Thursday, June 28, 2012

Why do we love?

In the 1947 song "Nature Boy," songwriter Eden Abhez posits, "The greatest thing you'll ever learn is just to love and be loved in return". Four years earlier, the psychologist Abraham Mas low published his book, "A Theory of Human Motivation," which included his famous hierarchy of needs. In the middle of this hierarchy, above physical needs like safety but below esoteric needs like self-esteem, lies our need for love and belonging -- the need to love and be loved in return.
While Abhez and Mas low may have disagreed exactly on how important love is to the human experience, both knew that love is one of the most crucial aspects of being human. Where Abhez was content to simply note its importance, Maslow included love as something humans are motivated to have or achieve. Love is a motivating goal for humans, and our behavior can be explained by our attempts to achieve this goal.
Research supported Maslow's hierarchy for decades. In 2005, a groundbreaking study using functional magnetic resonance imaging (fMRI) was published. The study, conducted jointly by researchers at three universities, found visual evidence that supports Maslow's view of love as motivation.
The human motivation system is linked to the reward system in the brain. Once we achieve a goal, the brain releases dopamine into a region of the reward system called the nucleus acumens. We experience this as a profound sense of pleasure and excitement -- the types of sensations one associates with the experience of romantic love.

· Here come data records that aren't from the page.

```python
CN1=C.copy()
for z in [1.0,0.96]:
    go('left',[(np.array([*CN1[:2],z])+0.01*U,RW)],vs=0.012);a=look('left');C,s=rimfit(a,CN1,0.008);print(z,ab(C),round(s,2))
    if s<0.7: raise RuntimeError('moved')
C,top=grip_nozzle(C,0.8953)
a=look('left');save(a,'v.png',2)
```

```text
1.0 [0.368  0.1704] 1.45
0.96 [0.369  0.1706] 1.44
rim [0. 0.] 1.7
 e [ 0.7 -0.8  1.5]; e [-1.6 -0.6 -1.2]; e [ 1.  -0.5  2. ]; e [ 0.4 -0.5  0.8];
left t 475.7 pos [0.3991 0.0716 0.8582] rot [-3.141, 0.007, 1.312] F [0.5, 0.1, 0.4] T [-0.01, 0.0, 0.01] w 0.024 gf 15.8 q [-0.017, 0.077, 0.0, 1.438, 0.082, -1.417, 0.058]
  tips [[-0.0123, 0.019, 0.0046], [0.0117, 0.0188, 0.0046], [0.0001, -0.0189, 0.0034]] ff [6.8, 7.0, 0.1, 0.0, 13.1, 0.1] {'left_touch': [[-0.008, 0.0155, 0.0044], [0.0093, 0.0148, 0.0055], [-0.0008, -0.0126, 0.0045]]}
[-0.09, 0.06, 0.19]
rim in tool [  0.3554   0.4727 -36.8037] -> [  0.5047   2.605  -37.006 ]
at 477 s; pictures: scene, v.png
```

In the 2005 study, researchers found that when 17 young participants were shown a photo of the person they loved, regions of the brain responsible for motivating and rewarding began to function. In other words, the study found that romantic love motivates people, and the motivation toward this goal -- loving and being loved -- is fueled by the brain's reward system.
The imaging also showed that while the emotional centers of the brain were active, no distinct pattern of emotions was followed. This finding counters the longstanding view that love is based in emotion; instead, it seems that love springs from our goal-seeking behavior and that the emotions we attach to it come second to our motivation.
But the question remains: Why do we love?